Most of all, a decent woman kept her mind and the minds of her children fixed firmly on the ordinary, everyday, practical world that everybody could see. Don’t you go teaching my girls any of that fancy poetry, or telling them ridiculous stories about things that likely never were and certainly won’t ever be again. That was what Aunt Tarana had said to her sister, Meridy’s mother Kamay, when Meridy was only five or six. Meridy still remembered that, vividly. Aunt Tarana had been furious because Kamay had led all the girls out into the frigid midwinter night to show them how on that night the moon set directly behind the Anchor of the World, so that the vast mountain was limned with silverglow against sky and shadow. That moment had been beautiful and rare, and Aunt Tarana had ruined it, dragging her daughters away inside, refusing even to look at the Anchor.

Aunt Tarana had been angry at Meridy’s mother all the time, and after that Meridy had known it. Tarana had been angry at Kamay for wasting the family’s good coin on expensive books, and for insisting on gazing into thin air at things no one else could see, and for bearing an indecently black-eyed daughter to a man she never named. Most of all, Aunt Tarana had been angry at Kamay for having the temerity to die and leave her, Tarana, to bring up the child. All this Meridy knew.

Kamay had died when Meridy was only eleven, of a fever that rose and rose and would not break.

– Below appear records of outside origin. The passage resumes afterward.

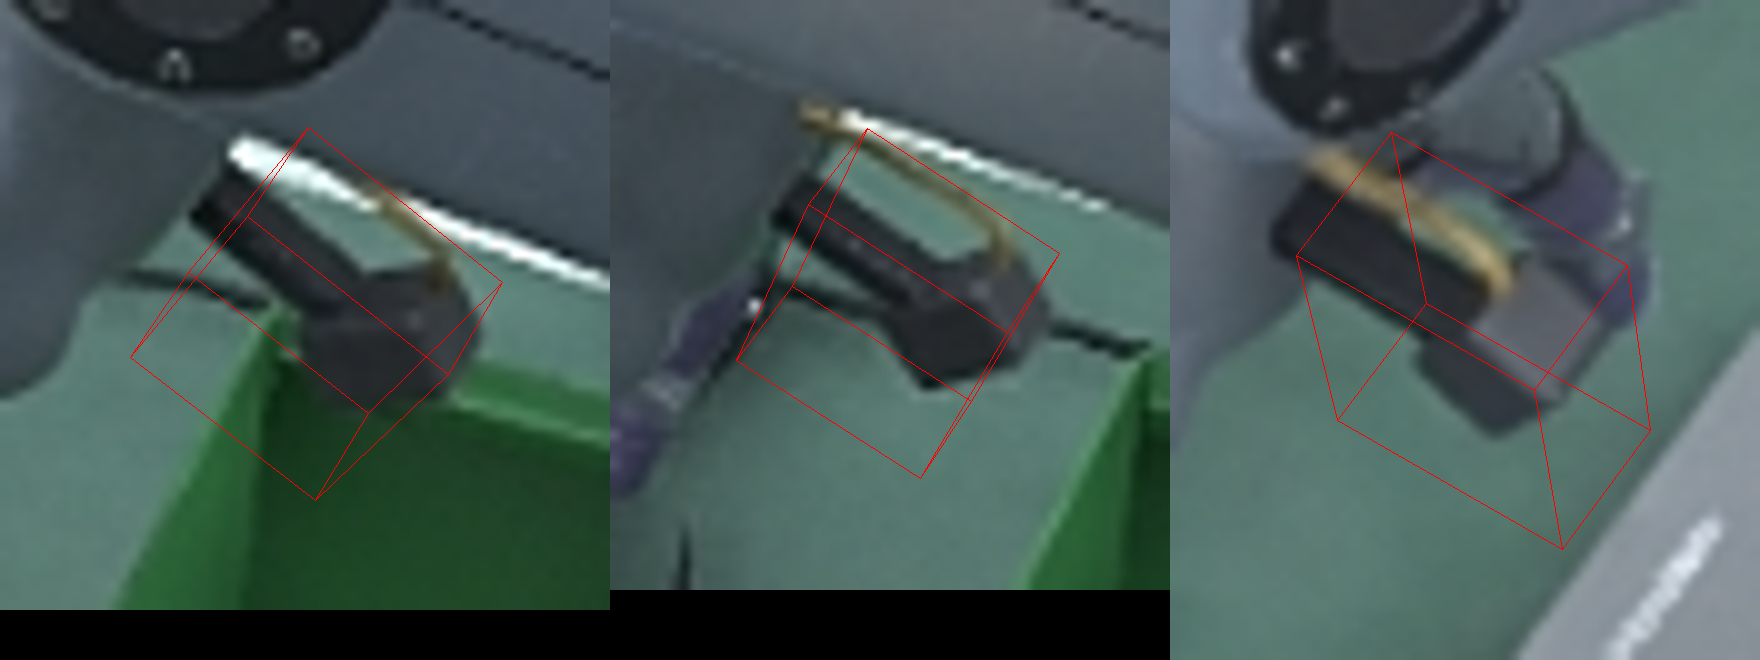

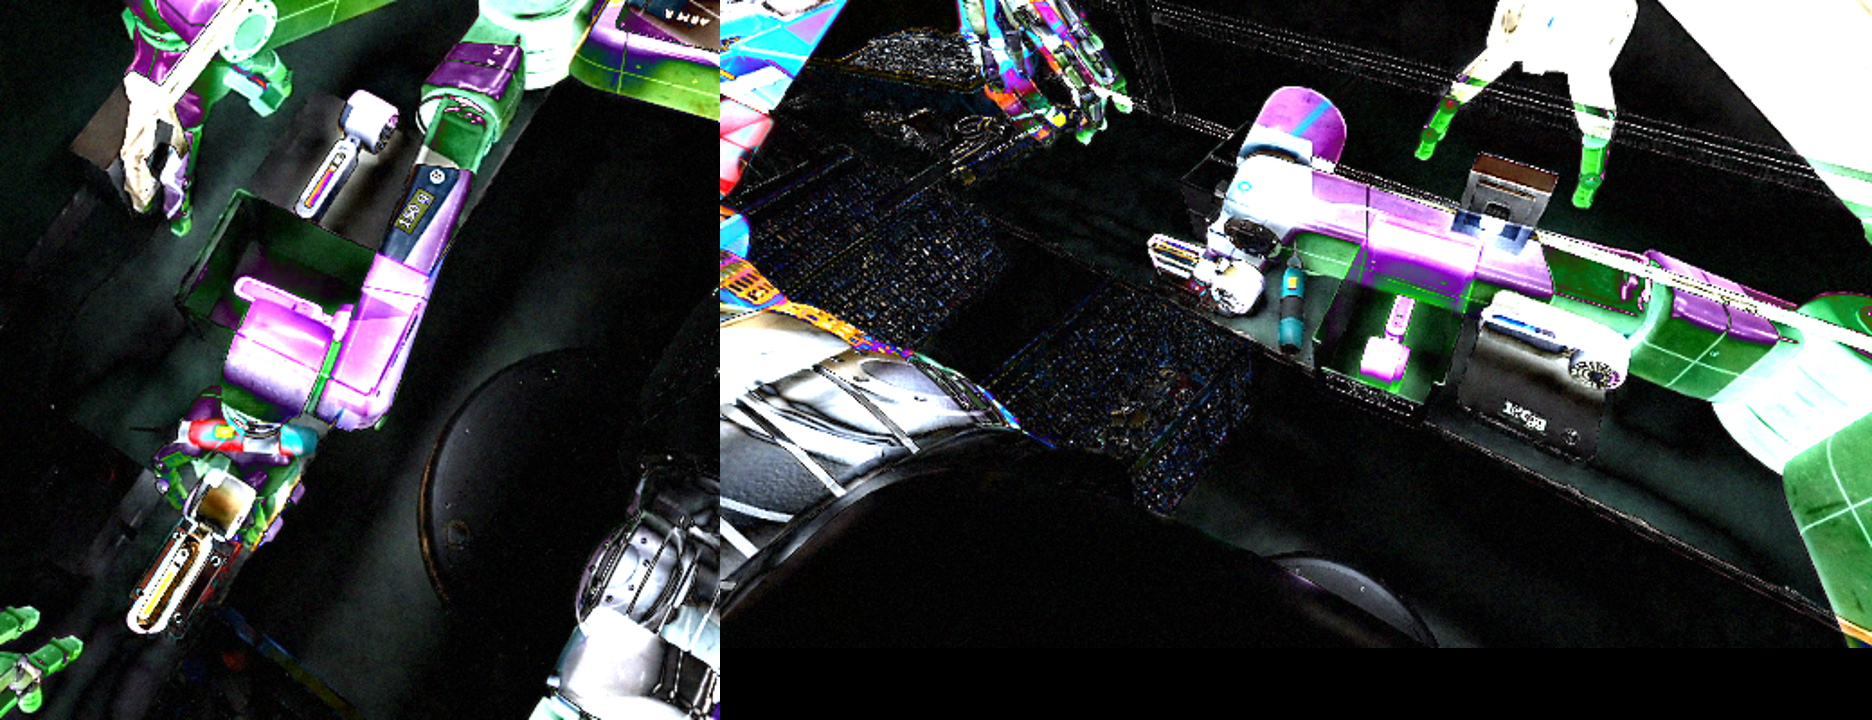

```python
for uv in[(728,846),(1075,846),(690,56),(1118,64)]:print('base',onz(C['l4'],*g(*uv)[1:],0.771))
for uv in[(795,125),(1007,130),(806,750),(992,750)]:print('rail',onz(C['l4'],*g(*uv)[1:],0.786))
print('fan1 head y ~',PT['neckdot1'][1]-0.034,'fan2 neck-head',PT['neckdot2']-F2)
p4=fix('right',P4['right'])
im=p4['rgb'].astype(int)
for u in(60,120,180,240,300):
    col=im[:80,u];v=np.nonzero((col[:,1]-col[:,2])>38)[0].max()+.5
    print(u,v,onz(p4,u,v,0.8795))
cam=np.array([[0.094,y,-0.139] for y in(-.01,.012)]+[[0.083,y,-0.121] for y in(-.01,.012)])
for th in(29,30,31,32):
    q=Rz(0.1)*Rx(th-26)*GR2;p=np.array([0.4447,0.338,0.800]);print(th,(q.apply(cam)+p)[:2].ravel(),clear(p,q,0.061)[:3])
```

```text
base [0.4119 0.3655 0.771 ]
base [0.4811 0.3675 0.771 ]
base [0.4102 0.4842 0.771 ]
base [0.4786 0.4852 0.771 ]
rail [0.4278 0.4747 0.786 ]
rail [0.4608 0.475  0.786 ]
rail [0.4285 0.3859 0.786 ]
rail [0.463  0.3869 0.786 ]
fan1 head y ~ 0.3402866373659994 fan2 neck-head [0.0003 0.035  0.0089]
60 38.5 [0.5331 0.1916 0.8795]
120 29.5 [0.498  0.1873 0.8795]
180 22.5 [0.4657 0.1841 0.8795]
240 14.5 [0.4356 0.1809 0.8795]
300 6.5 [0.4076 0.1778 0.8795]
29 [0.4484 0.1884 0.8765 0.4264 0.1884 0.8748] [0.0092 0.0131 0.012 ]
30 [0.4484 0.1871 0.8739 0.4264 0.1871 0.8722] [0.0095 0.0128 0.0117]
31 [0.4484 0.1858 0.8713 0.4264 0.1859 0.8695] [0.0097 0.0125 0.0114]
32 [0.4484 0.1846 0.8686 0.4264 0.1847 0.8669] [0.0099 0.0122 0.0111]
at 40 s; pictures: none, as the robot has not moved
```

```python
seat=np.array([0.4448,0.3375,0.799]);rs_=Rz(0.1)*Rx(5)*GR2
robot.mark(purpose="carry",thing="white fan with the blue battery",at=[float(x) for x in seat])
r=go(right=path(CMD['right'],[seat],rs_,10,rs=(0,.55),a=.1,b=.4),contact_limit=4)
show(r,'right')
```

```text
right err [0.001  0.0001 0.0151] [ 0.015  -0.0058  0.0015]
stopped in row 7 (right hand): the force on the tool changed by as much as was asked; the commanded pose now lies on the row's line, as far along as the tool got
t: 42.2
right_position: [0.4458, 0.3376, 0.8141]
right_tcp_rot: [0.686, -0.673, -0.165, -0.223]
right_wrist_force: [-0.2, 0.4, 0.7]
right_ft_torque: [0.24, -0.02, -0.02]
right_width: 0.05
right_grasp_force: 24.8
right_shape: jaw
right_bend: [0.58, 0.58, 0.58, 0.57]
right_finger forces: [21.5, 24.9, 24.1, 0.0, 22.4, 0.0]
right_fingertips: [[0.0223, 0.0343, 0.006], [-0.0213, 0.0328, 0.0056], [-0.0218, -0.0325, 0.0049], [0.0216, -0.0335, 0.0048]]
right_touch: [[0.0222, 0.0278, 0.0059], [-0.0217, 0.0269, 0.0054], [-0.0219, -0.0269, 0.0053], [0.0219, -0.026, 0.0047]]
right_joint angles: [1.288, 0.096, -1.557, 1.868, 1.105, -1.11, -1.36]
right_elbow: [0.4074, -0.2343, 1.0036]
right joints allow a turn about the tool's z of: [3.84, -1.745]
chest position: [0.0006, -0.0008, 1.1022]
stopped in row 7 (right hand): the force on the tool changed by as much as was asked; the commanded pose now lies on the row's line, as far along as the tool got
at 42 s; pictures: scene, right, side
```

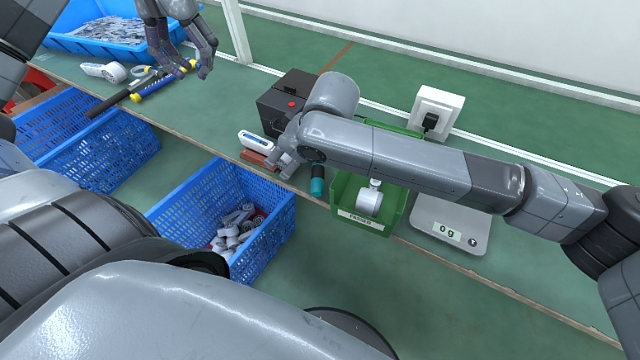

A witch might have lifted that fever, but Aunt Tarana said a witch would let Kamay die so as to bind her ghost. Witches had no power to bring the ethereal into the real without a ghost to help, and so every witch alive wanted to bind ghosts, and that meant they wanted people to die. Witches were all just a step away from being murderer, Aunt Tarana said. She said that was why the decent folk of Tikiy had driven out any witches that dared openly practice their witchery. Meridy couldn’t help but understand that Aunt Tarana more than half believed Kamay should have been driven out, too, even though she’d never done anything wrong in her whole life except hear the quick dead, which anyone might, and occasionally admit to a glimpse of the ethereal. And, of course, bear a black-eyed daughter, a daughter uncommonly dark, even for a village in the shadow of the Wall where for hundreds and hundreds of years a trace of Southern blood had been no rare thing. Meridy couldn’t help but understand that this was her mother’s greatest offense of all.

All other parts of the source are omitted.